Downey remained at the station for another year or so before moving on, eventually hosting a national weekday television show.

===As KDFX===
In 1995, Greystone sold the station to Salem Broadcasting, which owns religious radio stations around the U.S. Salem changed the call letters to KDFX and programmed a conservative talk radio format, now heard on KSKY. In early 1997, Salem bought an FM station at 94.9 from CBS and gave CBS the 1190 frequency as part of the deal.

===As KOOO===

When the switch to CBS ownership took place, the station's call letters were changed to KOOO. First airing October 30, 1996, CBS programmed "Talk 1190" with a syndicated talk radio format including Don Imus, Dr. Joy Browne, Tom Leykis, and Opie & Anthony heard weekdays.

===As KLUV===
On August 28, 1998, KOOO dropped the talk radio format for oldies, switching to a simulcast of then-sister station KLUV and adopting the KLUV call letters. On September 11 of that year, KLUV (AM) flipped to "Smokin' Oldies", playing 1950s and 1960s hits, many of them no longer heard on the FM station's format. In 2000, Radio One acquired this station from CBS. The call sign changed to KJOI. It was to become a Christian radio station, but the format change never took place and Radio One quickly sold the station.

===As KTRA===
In September 2001, the station was acquired by Clear Channel Communications (now known as iHeartMedia) from Radio One for $13 million. The license was transferred by Clear Channel to Capstar Texas Limited Partnership (a subsidiary of Clear Channel) the same day. After a short "stunt" playing the same song 24/7 for two weeks, the format was changed to a mostly local sports talk format as KTRA ("Xtra Sports 1190"). As the station began airing more syndicated sports shows from Fox Sports Radio, it switched its call sign to KFXR to reflect this affiliation.

===As KFXR===

"CNN 1190" logo prior to 2010.

Fox Sports Radio programming continued until late-March 2004, when the station switched to an all-Beatles format. In late May 2004, it returned to an oldies format as "Mighty 1190" just two months later. In 2005, the station switched to a country music format as "Lone Star 1190" and shifted to classic country as "Cowboy 1190" in February 2006. After four years of music, it once again switched formats to news/talk as "CNN 1190" on March 30, 2008. Programming included a simulcast of the audio of HLN (formerly CNN Headline News).

former logo

As HLN relied less on rolling news coverage and more on personality talk, KFXR's format changed from the network's simulcast back to classic country in December 2009. After several months, the station returned to a mix of talk and brokered shows. In January 2010, this lineup was to include a weekday evening show hosted by Jack E. Jett, but it was cancelled before it even aired, reportedly for Jett's choice of language while being interviewed by Robert Wilonsky for the Dallas Observer.

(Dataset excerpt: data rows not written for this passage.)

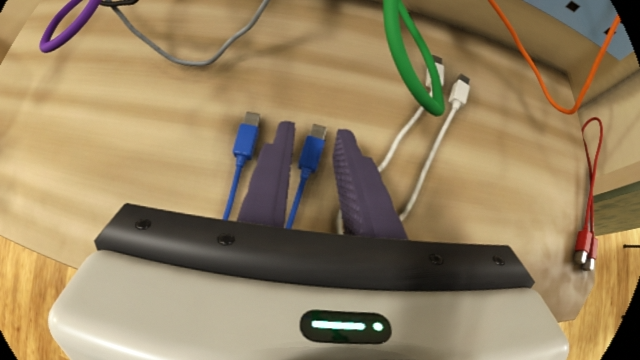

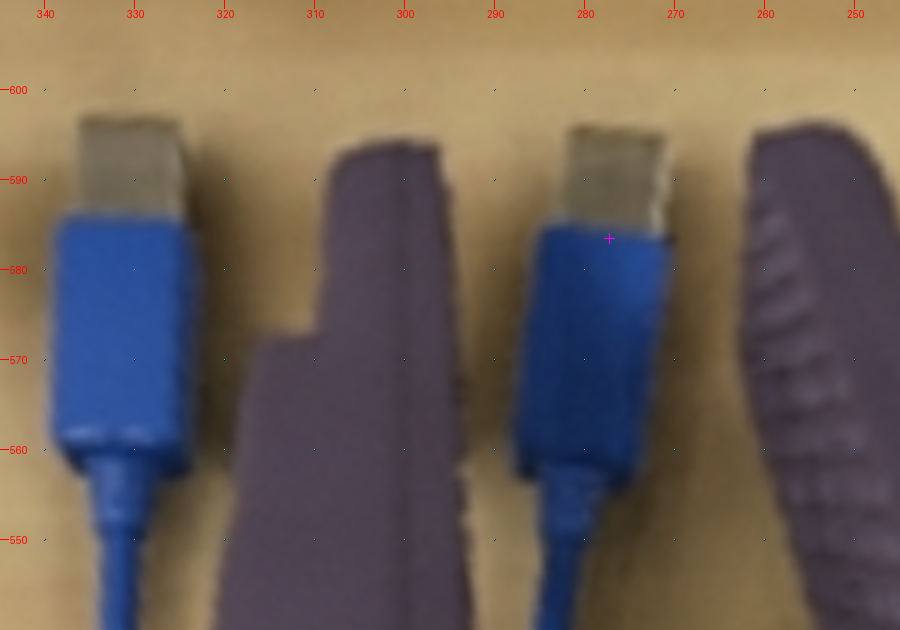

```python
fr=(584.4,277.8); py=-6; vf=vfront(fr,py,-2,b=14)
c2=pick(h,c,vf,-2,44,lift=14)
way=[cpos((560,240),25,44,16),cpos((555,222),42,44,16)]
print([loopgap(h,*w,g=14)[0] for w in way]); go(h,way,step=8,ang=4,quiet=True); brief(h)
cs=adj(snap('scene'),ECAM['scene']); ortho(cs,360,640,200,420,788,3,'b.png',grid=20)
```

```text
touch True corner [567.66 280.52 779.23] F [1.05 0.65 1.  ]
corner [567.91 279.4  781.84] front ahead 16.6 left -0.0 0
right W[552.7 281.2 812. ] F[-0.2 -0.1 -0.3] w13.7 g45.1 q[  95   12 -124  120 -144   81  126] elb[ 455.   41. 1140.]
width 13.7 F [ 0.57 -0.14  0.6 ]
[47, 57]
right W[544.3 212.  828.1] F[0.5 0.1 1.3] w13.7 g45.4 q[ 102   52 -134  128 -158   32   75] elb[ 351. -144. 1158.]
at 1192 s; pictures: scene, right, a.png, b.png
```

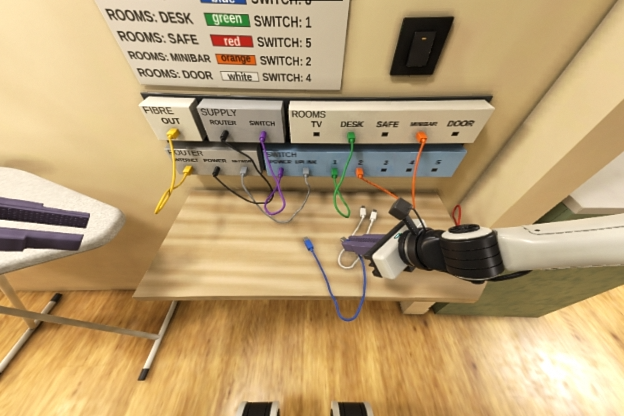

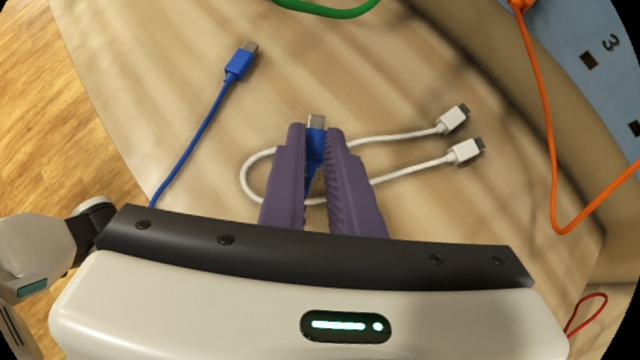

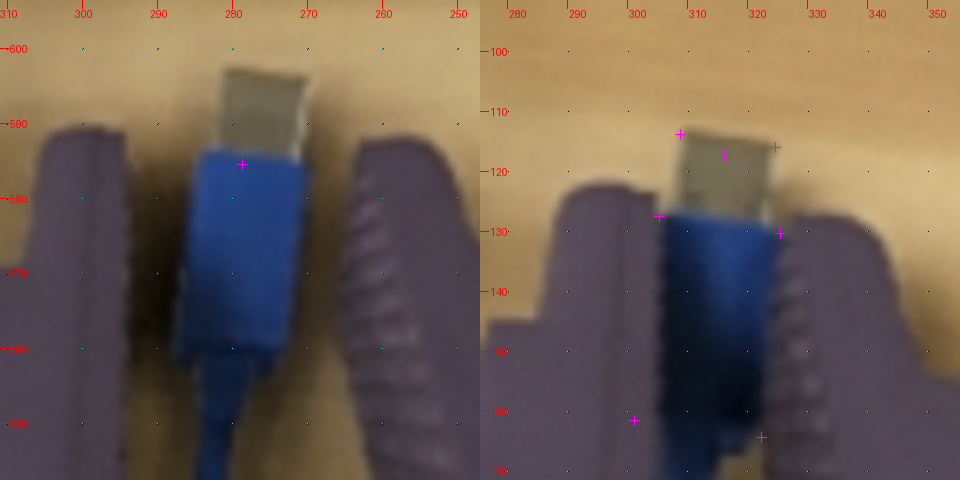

Initially retaining the "CNN 1190" branding, in early 2010, KFXR rebranded as simply "1190 AM" to reflect on the current format and affiliation. In July 2012, KFXR added Glenn Beck to the midday slot. Programming by this point consisted of an array of news, financial, lifestyle, and entertainment talk shows (mostly brokered) with syndicated talk programs from Glenn Beck and Jerry Doyle plus Coast to Coast AM with George Noory.

On November 14, 2014, KFXR said it would jettison its brokered "DFW 1190 AM" programming and return to talk as "Talk Radio 1190" on November 17, using programming already in iHeartMedia's portfolio. At this time, KFXR ceased its HD Radio digital stereo service.

On May 13, 2024, KFXR shifted its format to conservative talk and added Glenn Beck, Clay Travis and Buck Sexton to its program lineup.